火星の失われた大気(の大部分)に何が起こったのかついに判明

火星の失われた大気(の大部分)に何が起こったのかついに判明

約 40 億年前、火星は暖かかった。厚い大気の層の下、湖や川に水が流れていた。しかし、その後、大災害が起こった。火星の断熱大気はほぼ消滅したのだ。宇宙の厳しい環境にさらされ、赤い惑星は今日のような乾燥した凍った荒れ地となった。

これまで、この失われた大気は科学者を困惑させてきた。宇宙で失われたのか、それとも火星の地殻がそれを再吸収したのか。NASA の火星大気と揮発性物質の進化 (MAVEN) ミッションからの新しいデータにより、この論争に決着がついた。ブルース・ヤコウスキー氏と MAVEN チームの他の人々は、火星の大気のほとんどが太陽風で吹き飛ばされたと計算した。

科学者たちは、火星が現在でも大気の一部を宇宙に失い続けていることを知っていたが、この新たな発見は、このプロセスが火星の歴史の中でいかに重要であったかを数値化した初めてのものである。

「火星の大気の大部分は火星に閉じ込められたのではなく、宇宙に失われたというのが私たちの結論です」とヤコウスキー氏は言う。「それが大気損失の主因ではないにしても、大きな原因です。」

MAVEN による希ガスアルゴンの測定がこの謎を解く鍵となった。

問題提起

太陽からは、太陽風と呼ばれる荷電粒子の流れが絶えず流れている。これらの荷電粒子が大気中の分子に衝突すると、分子の電子の一部が剥ぎ取られ、イオンが生成される。太陽風はこれらの新しい荷電粒子を簡単に拾い上げ、宇宙空間に引きずり込む。あるいは、新しく生成されたイオンがビリヤードのブレイクショットのように他の分子に衝突し、分子を四方八方に飛ばすこともある。「一部は宇宙空間に吹き飛ばされる」とヤコウスキー氏は言う。

彼と彼のチームは、太陽風は軽い分子を優先的に捕らえて除去することを知っていた。軽い分子は太陽風が当たる大気圏の高いところまで浮上する可能性が高いからだ。大気圏の異なる高度におけるアルゴン36とアルゴン38(中性子が36個と38個ある原子)の濃度を比較することで、研究者たちは、軽いアルゴン36が時間の経過とともにどれだけ除去されたかを見分けることができた。

次に、その情報を使って、火星の大気中の他の種類の分子に対する太陽風の影響をモデル化した。そして、過去約40億年の間に火星の大気の約66パーセントが宇宙に逃げたという結論に達した。

テラフォーミングのトラブル

次に、MAVEN チームは、火星の大気中の他の同位体が時間とともにどのように変化したかを詳しく調べたいと考えている。二酸化炭素の絶縁特性のため、炭素は特に興味深い。また、酸素と水素も、私たちが知っている生命に不可欠な他の成分である。ヤコウスキー氏は、チームが最初にアルゴンを研究することにしたのは、それが最も簡単だったからだと語った。

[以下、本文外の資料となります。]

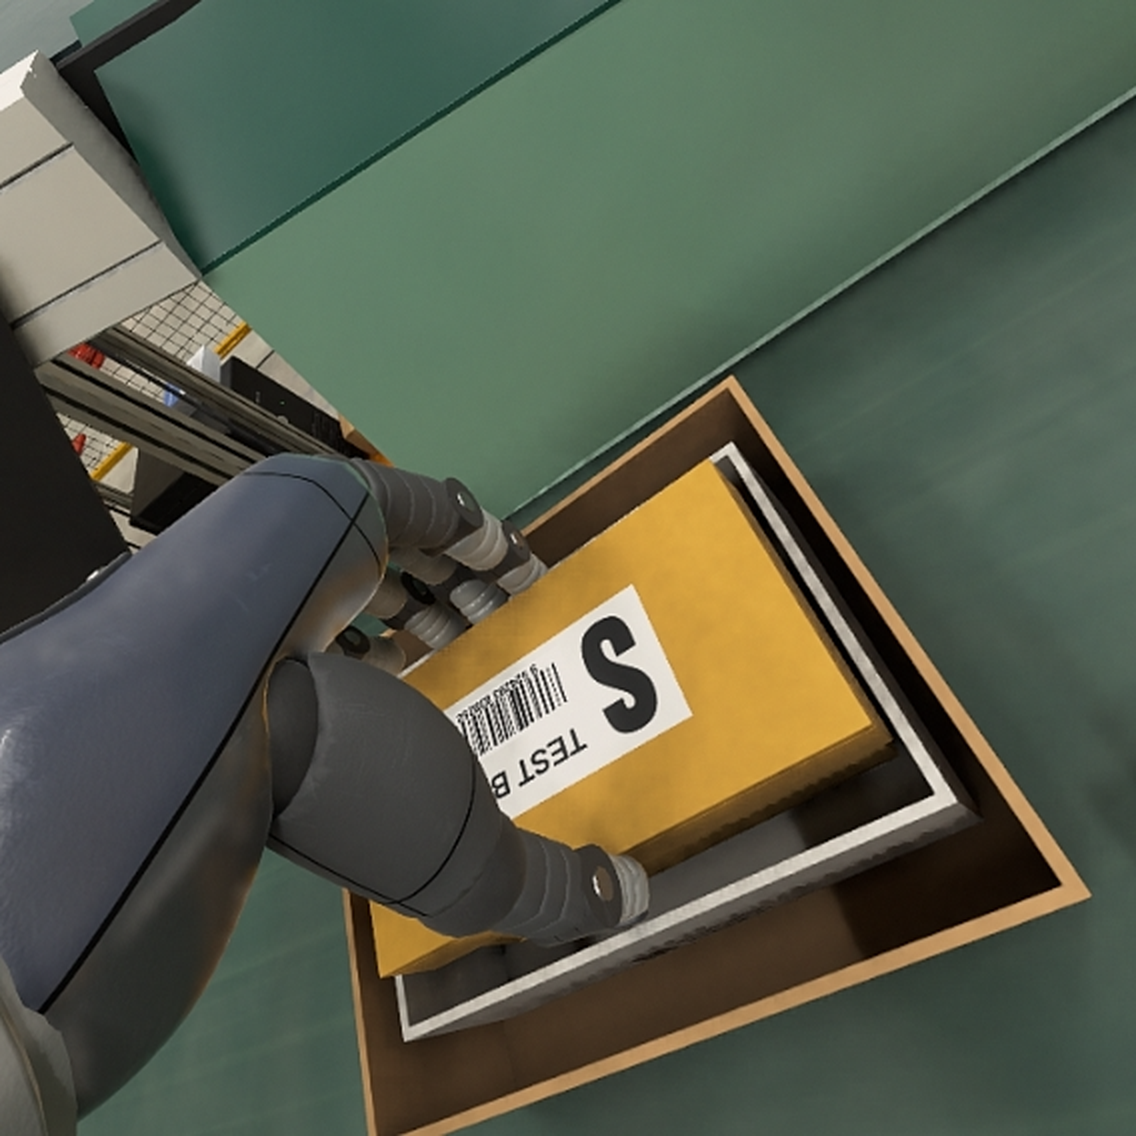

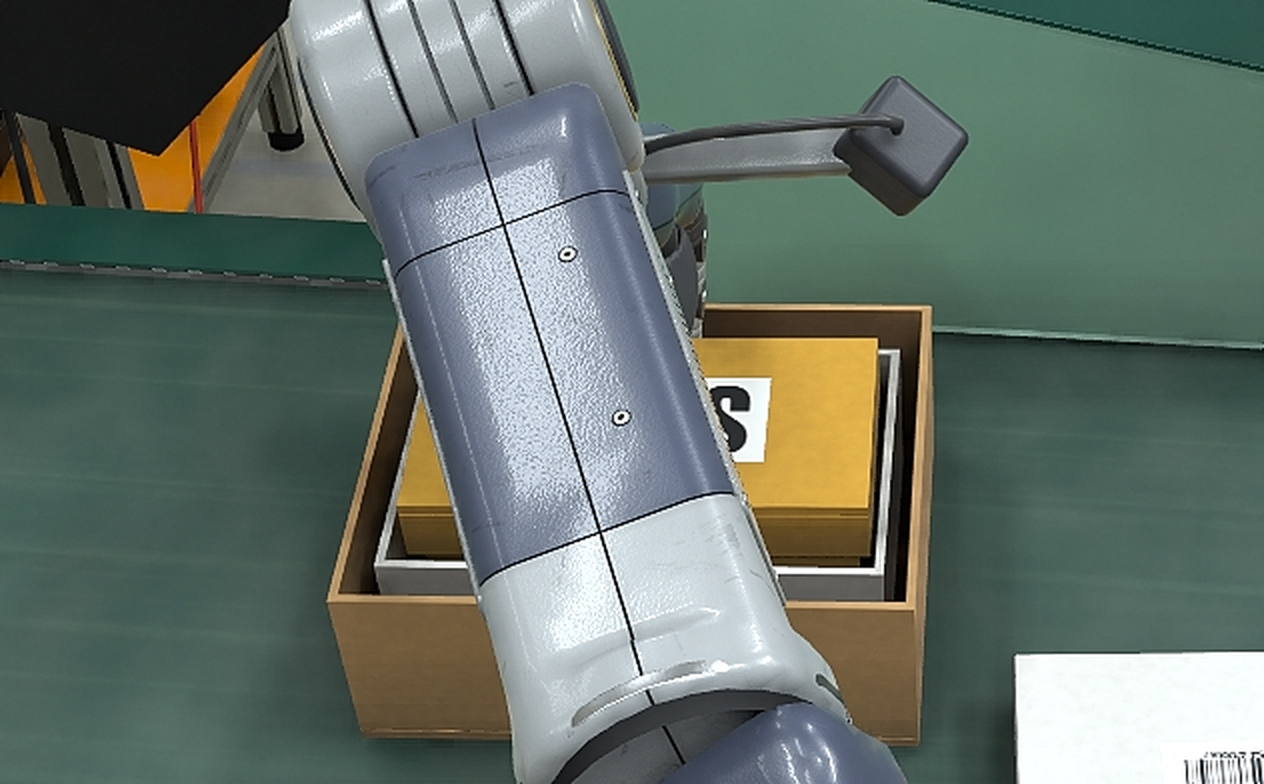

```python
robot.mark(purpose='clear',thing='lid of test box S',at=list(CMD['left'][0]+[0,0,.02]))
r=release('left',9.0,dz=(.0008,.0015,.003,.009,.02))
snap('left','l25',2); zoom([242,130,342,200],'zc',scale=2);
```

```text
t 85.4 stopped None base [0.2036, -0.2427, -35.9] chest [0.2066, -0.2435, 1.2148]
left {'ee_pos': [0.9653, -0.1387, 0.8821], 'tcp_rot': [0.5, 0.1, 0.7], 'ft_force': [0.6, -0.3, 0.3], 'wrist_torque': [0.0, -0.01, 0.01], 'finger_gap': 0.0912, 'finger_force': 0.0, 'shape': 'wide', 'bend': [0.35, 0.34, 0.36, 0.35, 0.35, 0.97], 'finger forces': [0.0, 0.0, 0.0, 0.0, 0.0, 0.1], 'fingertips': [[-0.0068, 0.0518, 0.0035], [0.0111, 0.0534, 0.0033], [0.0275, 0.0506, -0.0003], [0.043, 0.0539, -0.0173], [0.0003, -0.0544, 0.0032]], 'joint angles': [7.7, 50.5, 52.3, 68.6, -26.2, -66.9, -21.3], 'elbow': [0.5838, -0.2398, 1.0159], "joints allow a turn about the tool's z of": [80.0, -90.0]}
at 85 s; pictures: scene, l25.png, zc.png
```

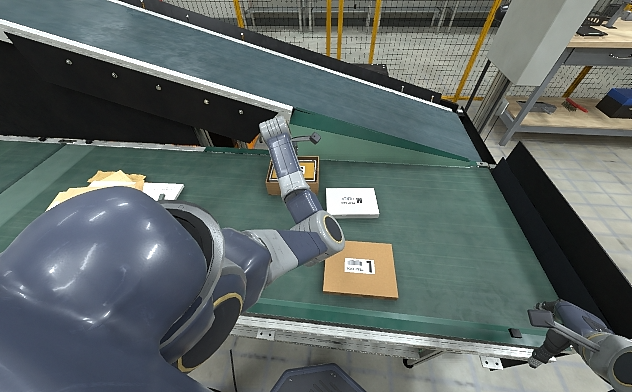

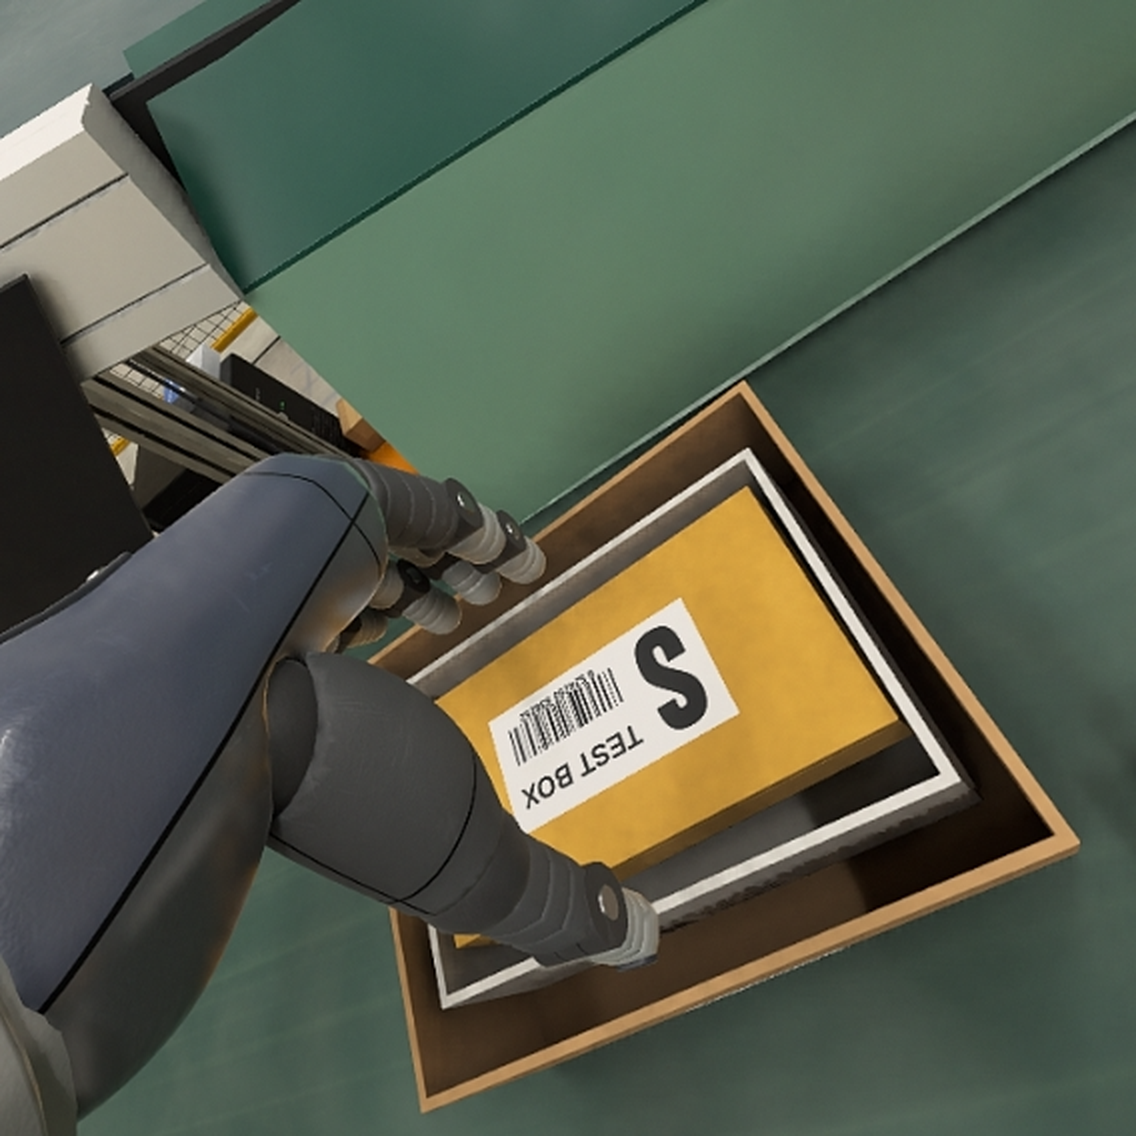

「炭素は、非常に多くの要因が影響するため、非常に複雑です」とヤコウスキー氏は言う。火星の大気中の炭素濃度は季節によって異なり、冬には極地で凍って氷になり、暖かい時期には昇華して蒸気になる。また、化学反応を起こしてさまざまな分子を形成する。「アルゴンははるかに単純で、大気中に放出されると反応せず、ただそこに留まるだけです。」

ヤコウスキー氏は、火星の大気消失の謎は今のところほとんど解明されていないと語る。大気の大部分は宇宙空間に消えたが、地殻吸収やその他のプロセスが大気消失に多少なりとも影響を与えた可能性がある。

残念ながら、この発見は、厚い二酸化炭素やその他の温室効果ガスの層を放出することで火星をもっと暖かく地球に似たものにすることを提案してきた人々(イーロン・マスク)にとって、物事を困難にする可能性がある。

もし炭素が極地の氷床や火星の岩石の中に沈み込み、人間によって放出されるのをじっと待っていたら、火星のテラフォーミングはずっと簡単だっただろう。しかし、現状では、火星の炭素のほとんどは永久に消えてしまったようだ。ヤコウスキー氏によると、残っている炭素は、人間が快適に暮らせるほど厚い大気層を形成するには不十分だという。

「もし二酸化炭素が宇宙に消えてしまったら、地球上ではもう存在せず、大気圏に戻すこともできない」とヤコウスキー氏は言う。「つまり、火星にある材料を使って火星をテラフォーミングすることは不可能だ」

しかし、まだ絶望しないでください、イーロン・マスク。私たちはいつでも炭素を自分で持ち込むことができます。地球上には炭素が十分あることは周知の事実です。